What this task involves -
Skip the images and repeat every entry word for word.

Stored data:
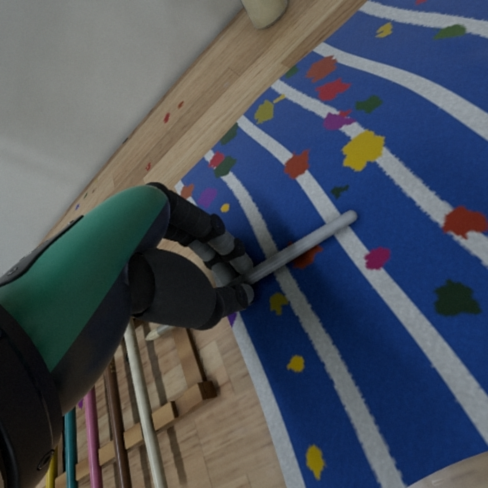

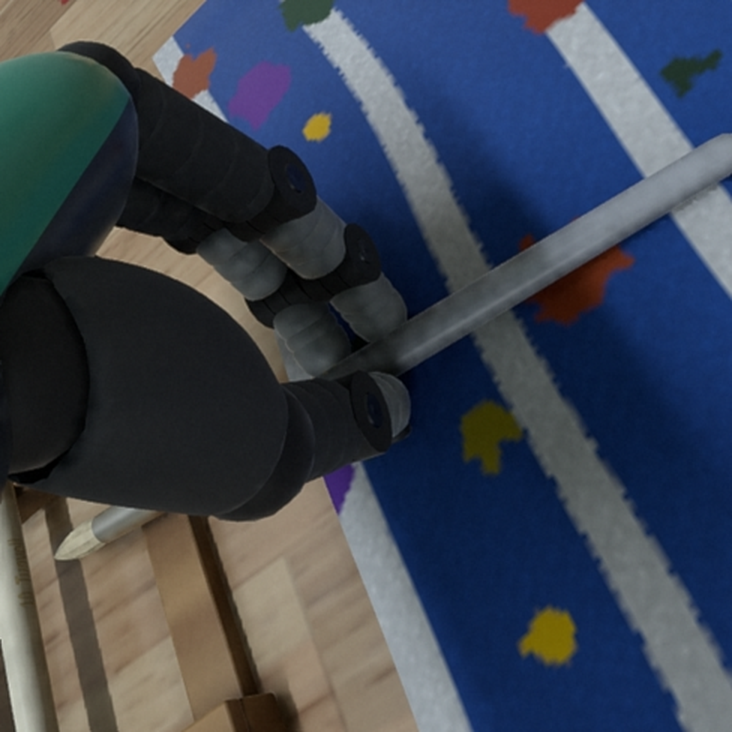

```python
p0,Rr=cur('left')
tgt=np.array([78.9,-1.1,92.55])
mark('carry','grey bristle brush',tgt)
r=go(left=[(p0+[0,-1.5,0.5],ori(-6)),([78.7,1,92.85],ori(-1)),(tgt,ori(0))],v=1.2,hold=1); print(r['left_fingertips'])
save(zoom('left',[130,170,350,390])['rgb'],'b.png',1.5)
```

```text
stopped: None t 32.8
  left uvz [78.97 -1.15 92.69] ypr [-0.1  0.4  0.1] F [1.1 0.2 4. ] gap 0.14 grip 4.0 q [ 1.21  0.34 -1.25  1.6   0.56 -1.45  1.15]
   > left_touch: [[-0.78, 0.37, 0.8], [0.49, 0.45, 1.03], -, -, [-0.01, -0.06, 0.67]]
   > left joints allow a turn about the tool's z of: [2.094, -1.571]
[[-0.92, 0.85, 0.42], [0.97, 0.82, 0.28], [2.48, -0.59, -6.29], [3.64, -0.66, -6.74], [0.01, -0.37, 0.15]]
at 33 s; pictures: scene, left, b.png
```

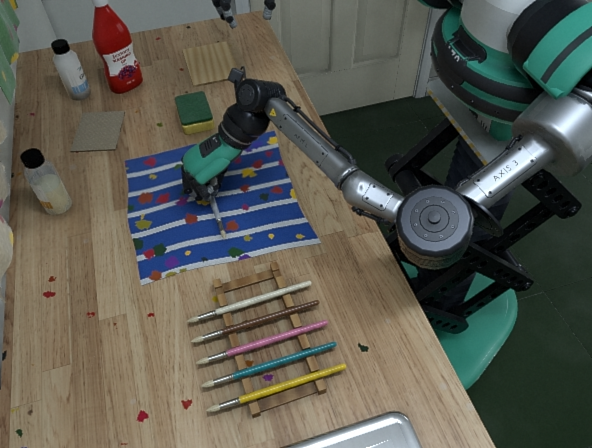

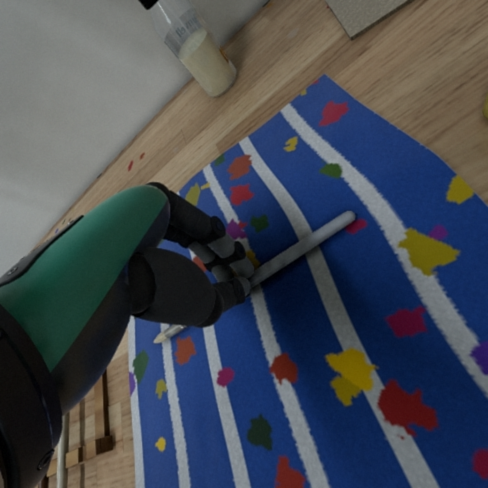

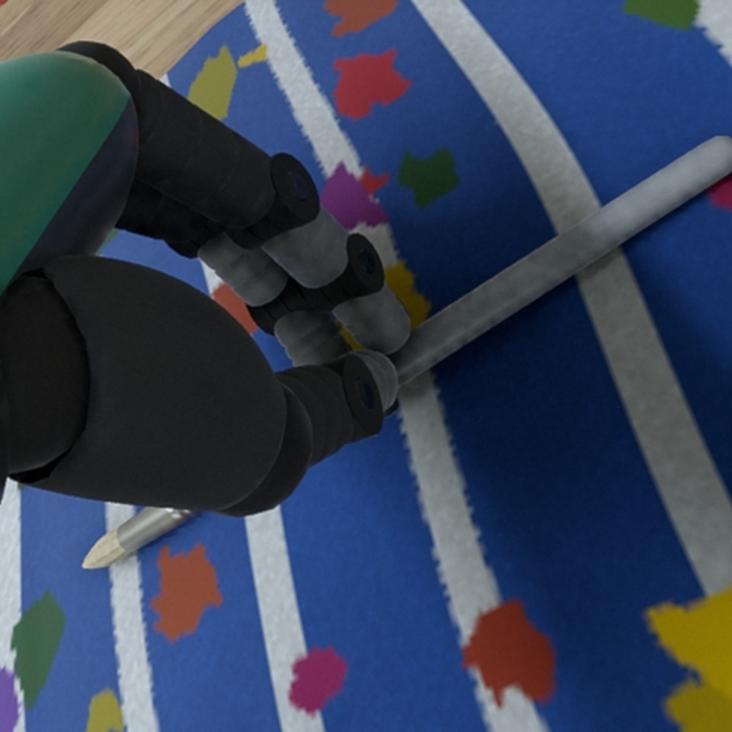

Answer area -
```python
p0,Rr=cur('left')
tgt=np.array([78.9,-1.1,92.55])
mark('carry','grey bristle brush',tgt)
r=go(left=[(p0+[0,-1.5,0.5],ori(-6)),([78.7,1,92.85],ori(-1)),(tgt,ori(0))],v=1.2,hold=1); print(r['left_fingertips'])
save(zoom('left',[130,170,350,390])['rgb'],'b.png',1.5)
```

```text
stopped: None t 32.8
  left uvz [78.97 -1.15 92.69] ypr [-0.1  0.4  0.1] F [1.1 0.2 4. ] gap 0.14 grip 4.0 q [ 1.21  0.34 -1.25  1.6   0.56 -1.45  1.15]
   > left_touch: [[-0.78, 0.37, 0.8], [0.49, 0.45, 1.03], -, -, [-0.01, -0.06, 0.67]]
   > left joints allow a turn about the tool's z of: [2.094, -1.571]
[[-0.92, 0.85, 0.42], [0.97, 0.82, 0.28], [2.48, -0.59, -6.29], [3.64, -0.66, -6.74], [0.01, -0.37, 0.15]]
at 33 s; pictures: scene, left, b.png
```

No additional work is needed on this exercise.